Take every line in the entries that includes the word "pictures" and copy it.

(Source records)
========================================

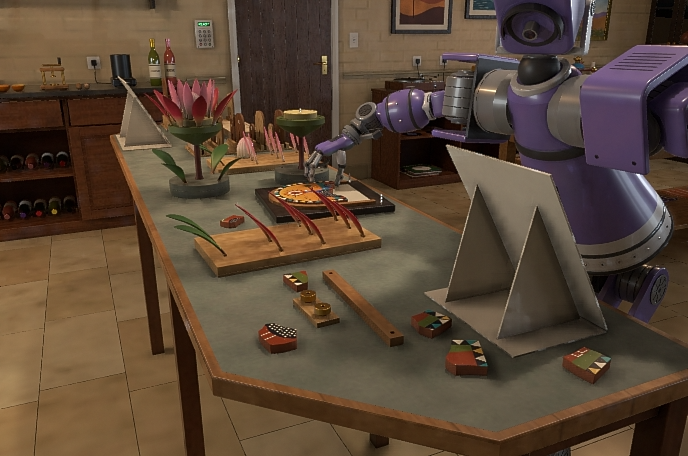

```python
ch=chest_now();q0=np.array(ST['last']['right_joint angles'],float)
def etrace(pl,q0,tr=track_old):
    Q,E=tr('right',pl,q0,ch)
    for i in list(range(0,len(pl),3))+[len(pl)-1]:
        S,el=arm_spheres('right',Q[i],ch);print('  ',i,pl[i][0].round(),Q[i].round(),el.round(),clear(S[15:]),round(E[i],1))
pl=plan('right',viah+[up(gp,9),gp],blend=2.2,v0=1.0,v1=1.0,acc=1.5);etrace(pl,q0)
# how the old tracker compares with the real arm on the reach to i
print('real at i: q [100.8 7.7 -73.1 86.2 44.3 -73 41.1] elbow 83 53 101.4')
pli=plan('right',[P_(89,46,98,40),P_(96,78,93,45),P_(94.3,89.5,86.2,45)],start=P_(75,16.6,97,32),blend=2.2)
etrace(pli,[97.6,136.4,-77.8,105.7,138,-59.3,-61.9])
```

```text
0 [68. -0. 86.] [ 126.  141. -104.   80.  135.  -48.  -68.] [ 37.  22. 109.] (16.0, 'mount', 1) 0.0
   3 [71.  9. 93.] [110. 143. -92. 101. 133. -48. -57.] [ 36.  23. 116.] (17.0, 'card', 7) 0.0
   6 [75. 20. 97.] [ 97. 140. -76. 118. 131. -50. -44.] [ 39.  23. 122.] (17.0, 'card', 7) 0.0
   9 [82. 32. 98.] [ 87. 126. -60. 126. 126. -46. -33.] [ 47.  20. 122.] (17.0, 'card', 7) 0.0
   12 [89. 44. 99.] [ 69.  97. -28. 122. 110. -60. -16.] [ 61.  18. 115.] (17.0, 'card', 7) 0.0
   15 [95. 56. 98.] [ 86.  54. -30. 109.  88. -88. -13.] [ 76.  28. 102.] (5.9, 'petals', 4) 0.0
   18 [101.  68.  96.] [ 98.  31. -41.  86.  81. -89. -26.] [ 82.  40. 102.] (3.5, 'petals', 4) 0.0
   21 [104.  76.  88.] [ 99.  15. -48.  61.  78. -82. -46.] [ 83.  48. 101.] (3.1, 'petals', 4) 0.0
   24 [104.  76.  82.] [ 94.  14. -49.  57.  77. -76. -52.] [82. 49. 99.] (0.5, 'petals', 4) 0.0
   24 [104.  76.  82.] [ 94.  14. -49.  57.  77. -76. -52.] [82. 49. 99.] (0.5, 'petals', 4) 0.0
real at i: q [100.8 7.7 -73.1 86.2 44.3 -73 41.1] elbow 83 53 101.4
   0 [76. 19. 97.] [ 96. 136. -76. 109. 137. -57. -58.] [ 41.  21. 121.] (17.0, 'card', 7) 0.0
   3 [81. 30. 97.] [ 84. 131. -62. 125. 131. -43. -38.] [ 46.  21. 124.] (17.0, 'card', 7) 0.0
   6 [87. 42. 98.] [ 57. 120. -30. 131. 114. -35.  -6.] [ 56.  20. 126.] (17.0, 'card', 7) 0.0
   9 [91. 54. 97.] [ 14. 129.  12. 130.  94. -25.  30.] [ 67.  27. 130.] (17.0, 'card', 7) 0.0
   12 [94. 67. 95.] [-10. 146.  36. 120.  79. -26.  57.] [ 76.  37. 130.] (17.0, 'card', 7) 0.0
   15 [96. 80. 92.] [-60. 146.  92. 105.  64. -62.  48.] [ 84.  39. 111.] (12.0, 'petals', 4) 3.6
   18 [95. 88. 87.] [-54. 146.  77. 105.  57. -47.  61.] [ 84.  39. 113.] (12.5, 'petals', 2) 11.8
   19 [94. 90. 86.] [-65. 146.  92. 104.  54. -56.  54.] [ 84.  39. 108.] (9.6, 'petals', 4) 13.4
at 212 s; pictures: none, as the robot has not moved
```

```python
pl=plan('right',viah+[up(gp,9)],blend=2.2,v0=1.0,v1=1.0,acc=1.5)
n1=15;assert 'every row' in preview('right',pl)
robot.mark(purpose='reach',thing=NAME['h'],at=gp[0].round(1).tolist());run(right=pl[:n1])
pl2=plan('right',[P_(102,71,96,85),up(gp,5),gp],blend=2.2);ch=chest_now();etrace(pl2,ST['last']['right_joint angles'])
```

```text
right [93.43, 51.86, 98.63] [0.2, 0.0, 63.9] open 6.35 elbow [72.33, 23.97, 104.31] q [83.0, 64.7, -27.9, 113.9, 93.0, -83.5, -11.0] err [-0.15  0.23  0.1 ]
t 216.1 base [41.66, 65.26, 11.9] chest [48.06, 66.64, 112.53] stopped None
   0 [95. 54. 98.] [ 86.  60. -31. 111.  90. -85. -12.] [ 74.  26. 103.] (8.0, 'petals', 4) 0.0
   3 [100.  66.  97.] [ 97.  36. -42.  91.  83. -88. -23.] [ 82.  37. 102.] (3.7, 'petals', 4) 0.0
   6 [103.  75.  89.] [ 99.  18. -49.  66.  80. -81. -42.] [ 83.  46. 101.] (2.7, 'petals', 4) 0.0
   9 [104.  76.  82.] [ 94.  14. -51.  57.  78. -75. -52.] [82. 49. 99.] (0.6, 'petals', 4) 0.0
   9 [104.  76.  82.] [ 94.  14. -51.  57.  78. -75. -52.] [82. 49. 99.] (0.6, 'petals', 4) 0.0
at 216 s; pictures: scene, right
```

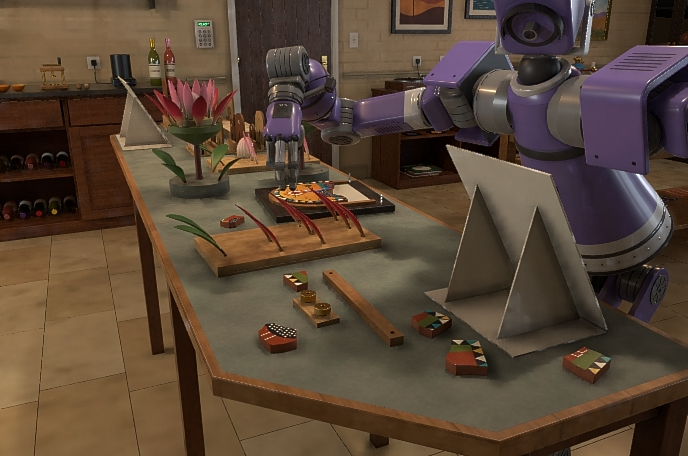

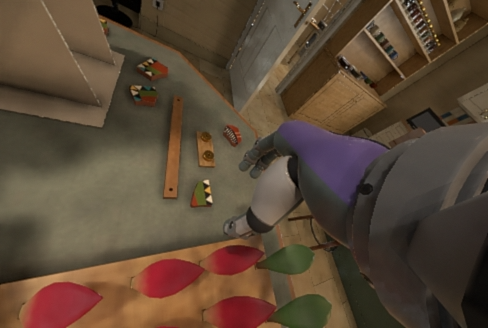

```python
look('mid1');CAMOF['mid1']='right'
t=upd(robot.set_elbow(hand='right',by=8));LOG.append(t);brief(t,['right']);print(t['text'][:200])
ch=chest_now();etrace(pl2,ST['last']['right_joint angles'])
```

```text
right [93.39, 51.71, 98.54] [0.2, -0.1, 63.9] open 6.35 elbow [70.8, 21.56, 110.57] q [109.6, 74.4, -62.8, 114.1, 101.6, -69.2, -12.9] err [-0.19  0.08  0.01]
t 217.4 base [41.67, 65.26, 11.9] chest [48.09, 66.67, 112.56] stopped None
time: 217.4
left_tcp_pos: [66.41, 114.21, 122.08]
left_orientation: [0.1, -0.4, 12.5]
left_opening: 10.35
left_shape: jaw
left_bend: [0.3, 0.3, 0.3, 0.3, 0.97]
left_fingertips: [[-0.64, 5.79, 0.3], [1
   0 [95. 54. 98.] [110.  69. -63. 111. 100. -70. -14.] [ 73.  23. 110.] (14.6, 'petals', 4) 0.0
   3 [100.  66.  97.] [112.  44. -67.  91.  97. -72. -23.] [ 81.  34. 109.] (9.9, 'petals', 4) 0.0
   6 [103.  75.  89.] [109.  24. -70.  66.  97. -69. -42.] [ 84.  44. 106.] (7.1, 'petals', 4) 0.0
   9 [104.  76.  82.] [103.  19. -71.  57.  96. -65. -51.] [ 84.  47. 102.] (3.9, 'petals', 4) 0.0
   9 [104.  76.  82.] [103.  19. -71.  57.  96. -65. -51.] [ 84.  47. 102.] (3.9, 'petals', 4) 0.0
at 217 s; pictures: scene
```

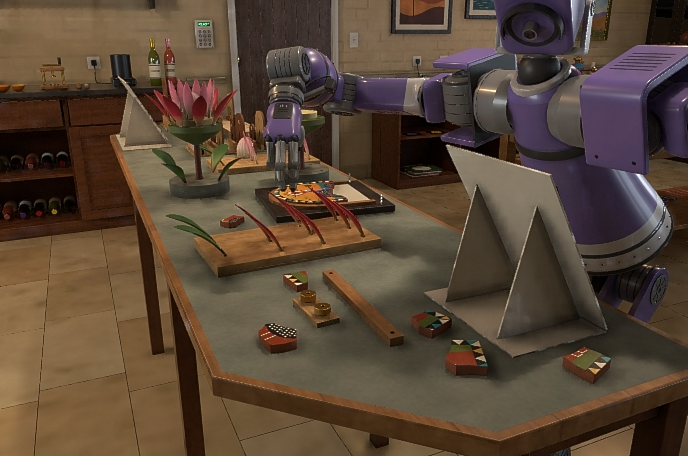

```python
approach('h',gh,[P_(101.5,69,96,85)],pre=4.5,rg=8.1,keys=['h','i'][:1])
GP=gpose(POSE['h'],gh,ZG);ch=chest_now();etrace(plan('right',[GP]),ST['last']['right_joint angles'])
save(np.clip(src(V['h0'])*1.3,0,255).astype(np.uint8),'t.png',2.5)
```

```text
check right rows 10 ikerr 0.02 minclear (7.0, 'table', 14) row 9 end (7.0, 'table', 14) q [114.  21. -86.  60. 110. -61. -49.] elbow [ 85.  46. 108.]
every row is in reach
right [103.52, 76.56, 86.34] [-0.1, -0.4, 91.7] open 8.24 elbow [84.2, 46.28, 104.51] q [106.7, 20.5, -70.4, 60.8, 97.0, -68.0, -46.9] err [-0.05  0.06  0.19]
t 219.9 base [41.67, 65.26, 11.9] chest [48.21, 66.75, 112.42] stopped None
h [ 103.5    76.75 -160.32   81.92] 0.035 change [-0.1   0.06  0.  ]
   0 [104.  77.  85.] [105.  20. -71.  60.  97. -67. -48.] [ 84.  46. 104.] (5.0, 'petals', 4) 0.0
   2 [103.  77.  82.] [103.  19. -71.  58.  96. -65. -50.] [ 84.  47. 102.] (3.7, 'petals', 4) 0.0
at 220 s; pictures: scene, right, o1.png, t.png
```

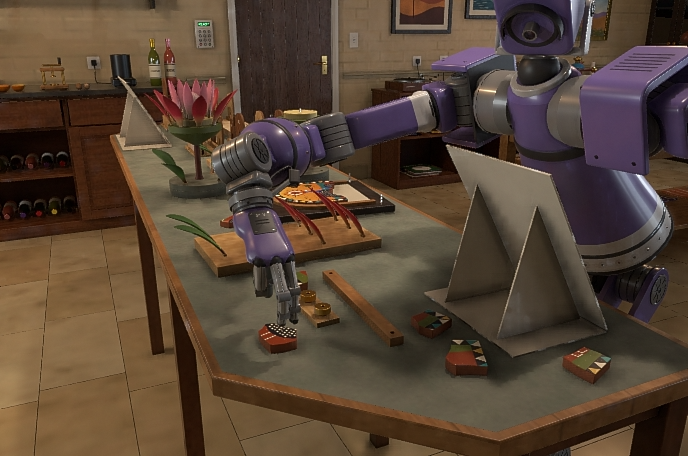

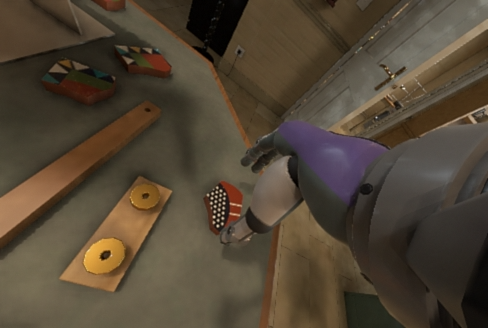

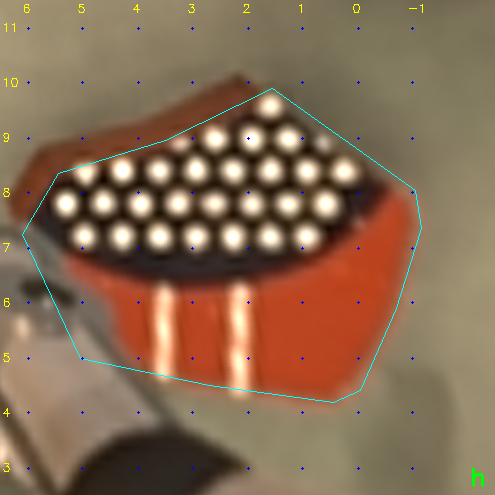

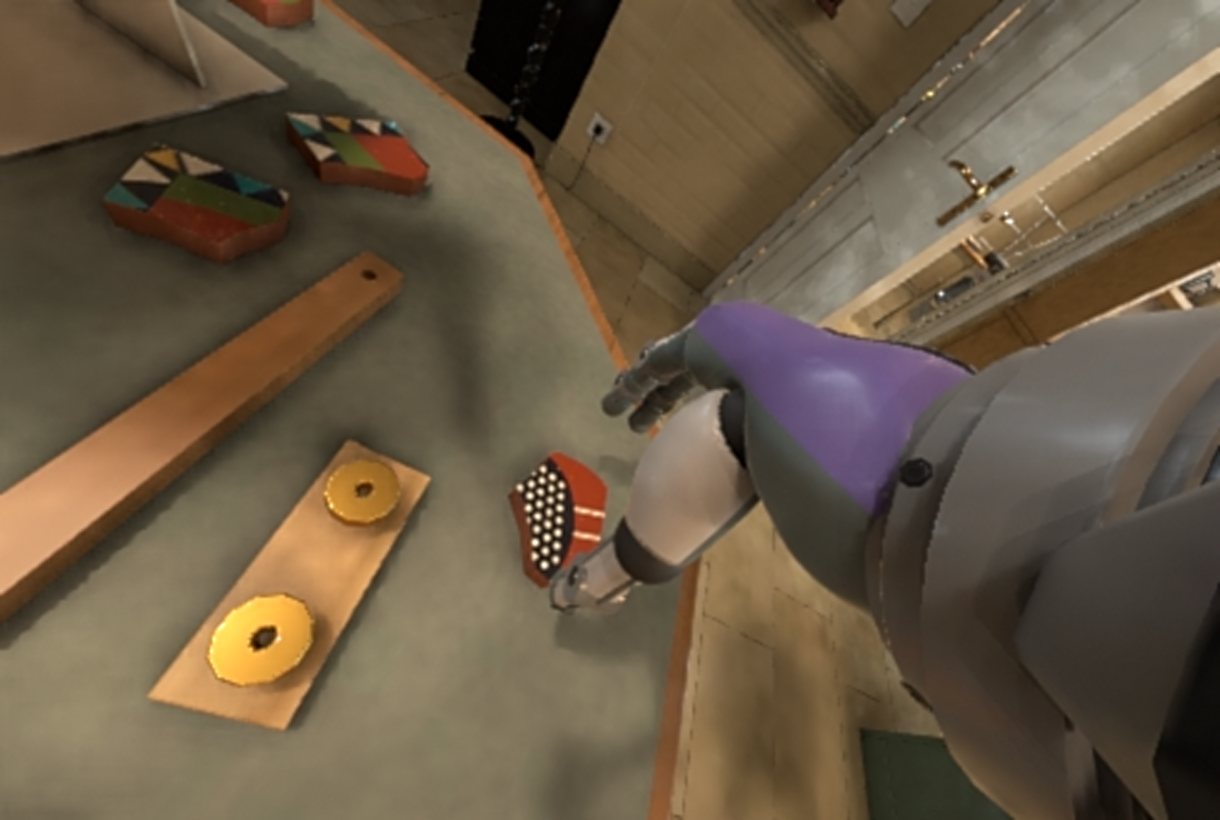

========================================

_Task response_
at 212 s; pictures: none, as the robot has not moved
at 216 s; pictures: scene, right
at 217 s; pictures: scene
at 220 s; pictures: scene, right, o1.png, t.png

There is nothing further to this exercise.